District information
- Type: Public Independent school district
- Motto: Pride ... Passion ... Purpose
- Grades: EE through 12
- Superintendent: Justin Risner
- Schools: 4
- NCES District ID: 4813500

Students and staff
- Students: 1,525 (2023–2024)
- Teachers: 114.95 (on an FTE basis) (2023–2024)
- Staff: 156.46 (on an FTE basis) (2023–2024)
- Student–teacher ratio: 13.27 (2023–2024)
- Athletic conference: UIL Class AAA (non-football participant)
- District mascot: Bulldog

Other information
- Website: www.centralisd.com

= Central Independent School District =

School district in Texas, United States

Central Independent School District is a public school district based in the community of Pollok, Texas (USA). In addition to Central, a small portion goes into the city of Lufkin.

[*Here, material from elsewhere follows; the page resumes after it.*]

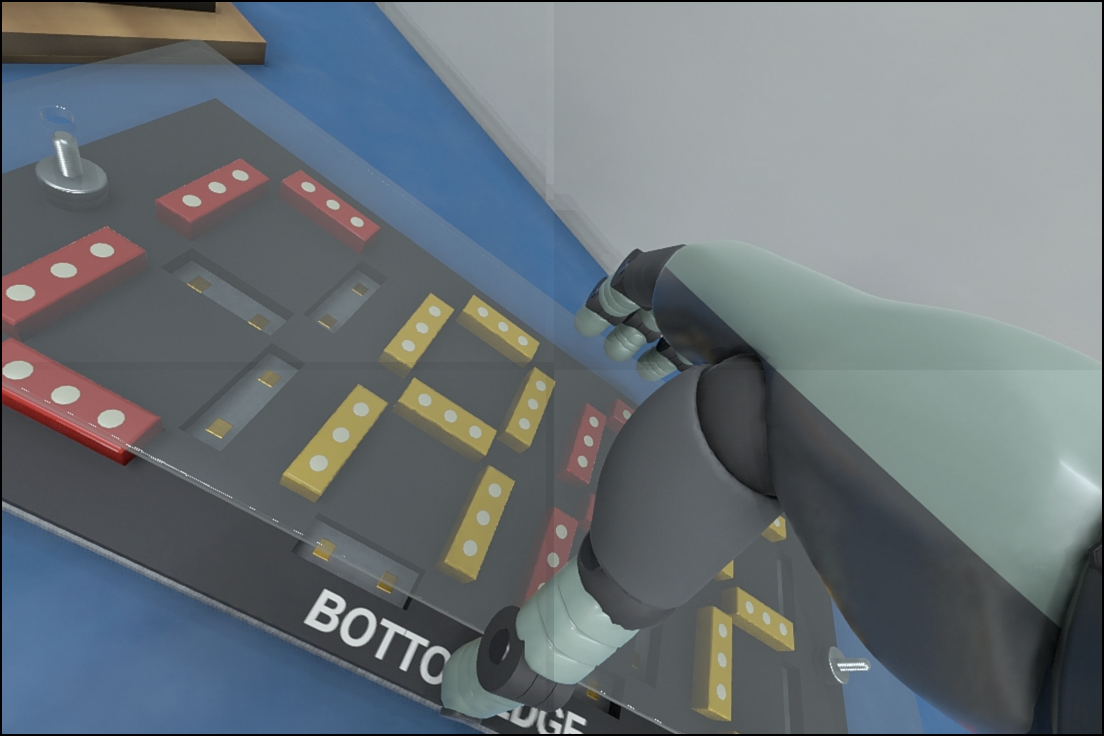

In 2009, the school district was rated "academically acceptable" by the Texas Education Agency.

==History==
Central Independent School District traces its origin to 1929 via the consolidation of five small schools that were located in the Pollok-Central area: Union, Durant, Pollok, Clawson and Allentown under the name Central Consolidated Common School District. By the 1939-1940 school year, the Cordaway Springs and Simpson schools had also merged with Central Consolidated. In 1955, Central converted from a Common School District to an Independent School District.

==Schools==
Central ISD has three campuses - Central High (Grades 9-12), Central Junior High (Grades 5-8), and Central Elementary (Grades EE-4). Two campuses, along with the administration building, are located at one campus on U.S. Highway 69N approximately seven miles north of Lufkin, Texas.
The third campus, a new elementary building, is located just 1/2 mile north on HWY 69.